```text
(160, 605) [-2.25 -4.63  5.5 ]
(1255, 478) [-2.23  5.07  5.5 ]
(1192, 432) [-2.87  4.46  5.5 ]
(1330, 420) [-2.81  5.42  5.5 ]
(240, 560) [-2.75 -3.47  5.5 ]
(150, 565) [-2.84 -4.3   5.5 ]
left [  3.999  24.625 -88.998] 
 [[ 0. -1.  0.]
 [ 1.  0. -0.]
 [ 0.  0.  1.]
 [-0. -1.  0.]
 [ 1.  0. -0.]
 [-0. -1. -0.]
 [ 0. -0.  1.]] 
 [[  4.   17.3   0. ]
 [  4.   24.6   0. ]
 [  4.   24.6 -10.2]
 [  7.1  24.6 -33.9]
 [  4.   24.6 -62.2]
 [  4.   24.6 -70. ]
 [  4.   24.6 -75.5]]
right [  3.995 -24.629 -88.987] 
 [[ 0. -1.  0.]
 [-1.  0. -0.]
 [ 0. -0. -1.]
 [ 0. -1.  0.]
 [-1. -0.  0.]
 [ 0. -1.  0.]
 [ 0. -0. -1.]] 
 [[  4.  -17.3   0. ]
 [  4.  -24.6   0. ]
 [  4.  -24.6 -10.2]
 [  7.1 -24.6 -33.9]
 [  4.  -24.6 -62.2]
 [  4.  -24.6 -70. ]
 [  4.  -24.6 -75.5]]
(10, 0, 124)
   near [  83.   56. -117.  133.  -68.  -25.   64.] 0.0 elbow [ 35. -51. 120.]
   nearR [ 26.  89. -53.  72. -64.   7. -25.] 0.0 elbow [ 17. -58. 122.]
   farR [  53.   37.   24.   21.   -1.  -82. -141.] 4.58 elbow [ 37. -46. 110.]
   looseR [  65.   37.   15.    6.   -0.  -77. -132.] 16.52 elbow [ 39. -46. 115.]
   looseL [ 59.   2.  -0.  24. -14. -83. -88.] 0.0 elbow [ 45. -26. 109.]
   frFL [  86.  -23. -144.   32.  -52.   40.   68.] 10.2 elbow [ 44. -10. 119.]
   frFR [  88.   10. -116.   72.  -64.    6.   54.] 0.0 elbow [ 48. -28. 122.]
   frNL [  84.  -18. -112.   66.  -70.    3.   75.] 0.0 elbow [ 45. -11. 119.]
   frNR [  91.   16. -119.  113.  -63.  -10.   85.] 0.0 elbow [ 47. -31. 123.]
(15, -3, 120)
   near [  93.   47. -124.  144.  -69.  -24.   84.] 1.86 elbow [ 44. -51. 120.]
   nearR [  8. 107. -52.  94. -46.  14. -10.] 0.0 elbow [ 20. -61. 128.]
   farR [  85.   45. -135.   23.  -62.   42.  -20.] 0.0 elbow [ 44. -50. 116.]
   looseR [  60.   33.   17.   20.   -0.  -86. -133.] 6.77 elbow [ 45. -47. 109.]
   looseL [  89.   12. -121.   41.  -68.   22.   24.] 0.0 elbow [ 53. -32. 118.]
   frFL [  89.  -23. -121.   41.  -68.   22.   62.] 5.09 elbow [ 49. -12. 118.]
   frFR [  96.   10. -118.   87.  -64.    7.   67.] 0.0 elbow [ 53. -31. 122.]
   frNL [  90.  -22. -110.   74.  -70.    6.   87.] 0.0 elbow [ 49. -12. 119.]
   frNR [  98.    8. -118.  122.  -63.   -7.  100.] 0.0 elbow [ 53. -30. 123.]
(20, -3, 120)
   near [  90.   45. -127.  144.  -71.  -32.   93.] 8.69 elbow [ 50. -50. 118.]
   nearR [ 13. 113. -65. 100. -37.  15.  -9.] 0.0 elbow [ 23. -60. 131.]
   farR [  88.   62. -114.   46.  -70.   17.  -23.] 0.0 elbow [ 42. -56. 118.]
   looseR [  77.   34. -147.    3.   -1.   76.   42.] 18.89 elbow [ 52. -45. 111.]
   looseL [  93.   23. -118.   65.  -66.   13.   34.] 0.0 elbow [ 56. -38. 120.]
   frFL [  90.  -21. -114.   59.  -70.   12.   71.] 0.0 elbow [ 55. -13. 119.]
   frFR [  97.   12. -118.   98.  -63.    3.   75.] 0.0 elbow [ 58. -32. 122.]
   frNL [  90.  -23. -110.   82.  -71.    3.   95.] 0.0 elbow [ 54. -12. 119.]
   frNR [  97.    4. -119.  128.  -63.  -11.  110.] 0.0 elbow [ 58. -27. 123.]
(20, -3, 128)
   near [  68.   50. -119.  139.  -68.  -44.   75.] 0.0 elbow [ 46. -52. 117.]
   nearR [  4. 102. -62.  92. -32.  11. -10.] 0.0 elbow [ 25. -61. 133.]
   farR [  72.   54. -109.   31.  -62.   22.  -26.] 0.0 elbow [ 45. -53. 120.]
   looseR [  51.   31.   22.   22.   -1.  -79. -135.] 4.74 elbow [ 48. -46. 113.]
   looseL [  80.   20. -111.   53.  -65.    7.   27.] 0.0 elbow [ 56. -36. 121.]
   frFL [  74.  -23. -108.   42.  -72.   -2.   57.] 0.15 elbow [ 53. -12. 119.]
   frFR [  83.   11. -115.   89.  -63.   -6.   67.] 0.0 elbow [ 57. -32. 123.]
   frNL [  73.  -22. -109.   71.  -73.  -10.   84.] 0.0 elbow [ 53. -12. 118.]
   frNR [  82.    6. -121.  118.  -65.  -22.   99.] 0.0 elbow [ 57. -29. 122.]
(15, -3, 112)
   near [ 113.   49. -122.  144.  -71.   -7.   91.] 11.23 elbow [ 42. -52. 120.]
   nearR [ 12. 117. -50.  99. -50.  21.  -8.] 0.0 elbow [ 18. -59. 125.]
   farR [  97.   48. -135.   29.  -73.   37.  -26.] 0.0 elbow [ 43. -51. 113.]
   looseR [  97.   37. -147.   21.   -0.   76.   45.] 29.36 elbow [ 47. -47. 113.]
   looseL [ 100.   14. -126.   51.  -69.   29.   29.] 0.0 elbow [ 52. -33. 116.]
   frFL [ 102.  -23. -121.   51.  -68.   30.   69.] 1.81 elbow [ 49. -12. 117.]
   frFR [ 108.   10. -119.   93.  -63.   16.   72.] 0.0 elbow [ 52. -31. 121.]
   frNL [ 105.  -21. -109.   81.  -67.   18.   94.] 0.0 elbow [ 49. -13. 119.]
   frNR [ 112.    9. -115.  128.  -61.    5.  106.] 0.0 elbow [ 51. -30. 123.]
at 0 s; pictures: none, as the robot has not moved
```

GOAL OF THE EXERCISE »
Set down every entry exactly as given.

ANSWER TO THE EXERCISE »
```text
(160, 605) [-2.25 -4.63  5.5 ]
(1255, 478) [-2.23  5.07  5.5 ]
(1192, 432) [-2.87  4.46  5.5 ]
(1330, 420) [-2.81  5.42  5.5 ]
(240, 560) [-2.75 -3.47  5.5 ]
(150, 565) [-2.84 -4.3   5.5 ]
left [  3.999  24.625 -88.998] 
 [[ 0. -1.  0.]
 [ 1.  0. -0.]
 [ 0.  0.  1.]
 [-0. -1.  0.]
 [ 1.  0. -0.]
 [-0. -1. -0.]
 [ 0. -0.  1.]] 
 [[  4.   17.3   0. ]
 [  4.   24.6   0. ]
 [  4.   24.6 -10.2]
 [  7.1  24.6 -33.9]
 [  4.   24.6 -62.2]
 [  4.   24.6 -70. ]
 [  4.   24.6 -75.5]]
right [  3.995 -24.629 -88.987] 
 [[ 0. -1.  0.]
 [-1.  0. -0.]
 [ 0. -0. -1.]
 [ 0. -1.  0.]
 [-1. -0.  0.]
 [ 0. -1.  0.]
 [ 0. -0. -1.]] 
 [[  4.  -17.3   0. ]
 [  4.  -24.6   0. ]
 [  4.  -24.6 -10.2]
 [  7.1 -24.6 -33.9]
 [  4.  -24.6 -62.2]
 [  4.  -24.6 -70. ]
 [  4.  -24.6 -75.5]]
(10, 0, 124)
   near [  83.   56. -117.  133.  -68.  -25.   64.] 0.0 elbow [ 35. -51. 120.]
   nearR [ 26.  89. -53.  72. -64.   7. -25.] 0.0 elbow [ 17. -58. 122.]
   farR [  53.   37.   24.   21.   -1.  -82. -141.] 4.58 elbow [ 37. -46. 110.]
   looseR [  65.   37.   15.    6.   -0.  -77. -132.] 16.52 elbow [ 39. -46. 115.]
   looseL [ 59.   2.  -0.  24. -14. -83. -88.] 0.0 elbow [ 45. -26. 109.]
   frFL [  86.  -23. -144.   32.  -52.   40.   68.] 10.2 elbow [ 44. -10. 119.]
   frFR [  88.   10. -116.   72.  -64.    6.   54.] 0.0 elbow [ 48. -28. 122.]
   frNL [  84.  -18. -112.   66.  -70.    3.   75.] 0.0 elbow [ 45. -11. 119.]
   frNR [  91.   16. -119.  113.  -63.  -10.   85.] 0.0 elbow [ 47. -31. 123.]
(15, -3, 120)
   near [  93.   47. -124.  144.  -69.  -24.   84.] 1.86 elbow [ 44. -51. 120.]
   nearR [  8. 107. -52.  94. -46.  14. -10.] 0.0 elbow [ 20. -61. 128.]
   farR [  85.   45. -135.   23.  -62.   42.  -20.] 0.0 elbow [ 44. -50. 116.]
   looseR [  60.   33.   17.   20.   -0.  -86. -133.] 6.77 elbow [ 45. -47. 109.]
   looseL [  89.   12. -121.   41.  -68.   22.   24.] 0.0 elbow [ 53. -32. 118.]
   frFL [  89.  -23. -121.   41.  -68.   22.   62.] 5.09 elbow [ 49. -12. 118.]
   frFR [  96.   10. -118.   87.  -64.    7.   67.] 0.0 elbow [ 53. -31. 122.]
   frNL [  90.  -22. -110.   74.  -70.    6.   87.] 0.0 elbow [ 49. -12. 119.]
   frNR [  98.    8. -118.  122.  -63.   -7.  100.] 0.0 elbow [ 53. -30. 123.]
(20, -3, 120)
   near [  90.   45. -127.  144.  -71.  -32.   93.] 8.69 elbow [ 50. -50. 118.]
   nearR [ 13. 113. -65. 100. -37.  15.  -9.] 0.0 elbow [ 23. -60. 131.]
   farR [  88.   62. -114.   46.  -70.   17.  -23.] 0.0 elbow [ 42. -56. 118.]
   looseR [  77.   34. -147.    3.   -1.   76.   42.] 18.89 elbow [ 52. -45. 111.]
   looseL [  93.   23. -118.   65.  -66.   13.   34.] 0.0 elbow [ 56. -38. 120.]
   frFL [  90.  -21. -114.   59.  -70.   12.   71.] 0.0 elbow [ 55. -13. 119.]
   frFR [  97.   12. -118.   98.  -63.    3.   75.] 0.0 elbow [ 58. -32. 122.]
   frNL [  90.  -23. -110.   82.  -71.    3.   95.] 0.0 elbow [ 54. -12. 119.]
   frNR [  97.    4. -119.  128.  -63.  -11.  110.] 0.0 elbow [ 58. -27. 123.]
(20, -3, 128)
   near [  68.   50. -119.  139.  -68.  -44.   75.] 0.0 elbow [ 46. -52. 117.]
   nearR [  4. 102. -62.  92. -32.  11. -10.] 0.0 elbow [ 25. -61. 133.]
   farR [  72.   54. -109.   31.  -62.   22.  -26.] 0.0 elbow [ 45. -53. 120.]
   looseR [  51.   31.   22.   22.   -1.  -79. -135.] 4.74 elbow [ 48. -46. 113.]
   looseL [  80.   20. -111.   53.  -65.    7.   27.] 0.0 elbow [ 56. -36. 121.]
   frFL [  74.  -23. -108.   42.  -72.   -2.   57.] 0.15 elbow [ 53. -12. 119.]
   frFR [  83.   11. -115.   89.  -63.   -6.   67.] 0.0 elbow [ 57. -32. 123.]
   frNL [  73.  -22. -109.   71.  -73.  -10.   84.] 0.0 elbow [ 53. -12. 118.]
   frNR [  82.    6. -121.  118.  -65.  -22.   99.] 0.0 elbow [ 57. -29. 122.]
(15, -3, 112)
   near [ 113.   49. -122.  144.  -71.   -7.   91.] 11.23 elbow [ 42. -52. 120.]
   nearR [ 12. 117. -50.  99. -50.  21.  -8.] 0.0 elbow [ 18. -59. 125.]
   farR [  97.   48. -135.   29.  -73.   37.  -26.] 0.0 elbow [ 43. -51. 113.]
   looseR [  97.   37. -147.   21.   -0.   76.   45.] 29.36 elbow [ 47. -47. 113.]
   looseL [ 100.   14. -126.   51.  -69.   29.   29.] 0.0 elbow [ 52. -33. 116.]
   frFL [ 102.  -23. -121.   51.  -68.   30.   69.] 1.81 elbow [ 49. -12. 117.]
   frFR [ 108.   10. -119.   93.  -63.   16.   72.] 0.0 elbow [ 52. -31. 121.]
   frNL [ 105.  -21. -109.   81.  -67.   18.   94.] 0.0 elbow [ 49. -13. 119.]
   frNR [ 112.    9. -115.  128.  -61.    5.  106.] 0.0 elbow [ 51. -30. 123.]
at 0 s; pictures: none, as the robot has not moved
```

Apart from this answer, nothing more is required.